Pizarro en el 490° aniversario de Lima
Volver a colocar la estatua de Francisco Pizarro, el conquistador del Perú, en el lugar de siempre ha sido muy acertado. Los limeños, y en general, los peruanos, somos una sociedad mestiza por antonomasia, es decir, somos la sociedad del sincretismo entre el mundo precolombino, formado por diversas culturas, unas más desarrolladas que otras, y la presencia española, que llegó hasta estas tierras por el descubrimiento de América en 1492. Con una muy buena educación, que lamentablemente no tenemos, debemos sentirnos orgullosos del referido mestizaje, forjador de nuestra peruanidad. Nada de renegar de España. Nada de discursos y enfoques resentidos y acomplejados, como los del expresidente de México, Andrés Manuel López Obrador.
Recordemos que Lima fue el centro del poder español durante el virreinato. Solo compartió privilegios similares, en nuestro continente, con la ciudad de México. Su primer alcalde fue Nicolás de Ribera “El Viejo”, y Lima se erigió en asiento del poder ibérico en América. Los que venían a esta ciudad, cruzando el Atlántico, querían realizarse sin que les faltaran las comodidades que dejaban en el viejo continente. La estrategia de la monarquía, entonces, era conceder un estándar de realización social y material a quienes decidían llegar al denominado Nuevo Mundo y, de paso, atenuar la extrañeza de hallarse lejos de casa.
El Virreinato del Perú era todopoderoso y, en su seno, además, presidiendo la Real Audiencia (1543), se encontraba el virrey. La Real y Pontificia Universidad de San Marcos de Lima, fundada el 12 de mayo de 1551, la más antigua de América, inició su vida académica con el mismo estatus —preeminencias y privilegios— y rigor que tenía la Universidad de Salamanca, fundada en 1218, la más antigua de España. Si alguien en nuestra región quería ganar posición y gloria intelectual, debía pasar por sus claustros.

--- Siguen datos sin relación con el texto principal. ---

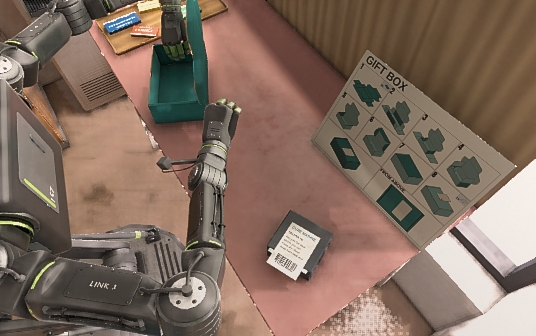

El determinismo de la economía en el virreinato comenzaba y terminaba en Lima. Toda la América hispana sabía de su existencia, y sus habitantes querían venir a conocerla. Era la llamada Ciudad Jardín; sus calles y sus frontis yacían adornados con hermosos y vistosos balcones. Se trataba del paraíso de esos tiempos, y nadie se perdía el disfrute de pasear por su afamado Jirón de la Unión, donde las tapadas cobraron gran revuelo.
El Convictorio de San Carlos formó a su casta intelectual contestataria del siglo XVIII, y con este germinó la Sociedad Amantes del País (1790), que produjo el Mercurio Peruano (1791-1794), el primer periódico limeño. José de San Martín y Simón Bolívar, que lideraron las corrientes libertadoras del sur y del norte, respectivamente, debieron consumar el objetivo independentista, una vez librada Lima de los realistas.
Sus tradiciones, glorificadas en lo más alto de la literatura por el genial Ricardo Palma, la hicieron ciudad con alma, forjadora del futuro criollismo republicano. Hoy, dominada por su importante diversidad producto de la migración, fundamentalmente andina, Lima se ha convertido en una ciudad heterogénea, es decir, auténticamente de todos. Sintamos su valor histórico y también su valor presente.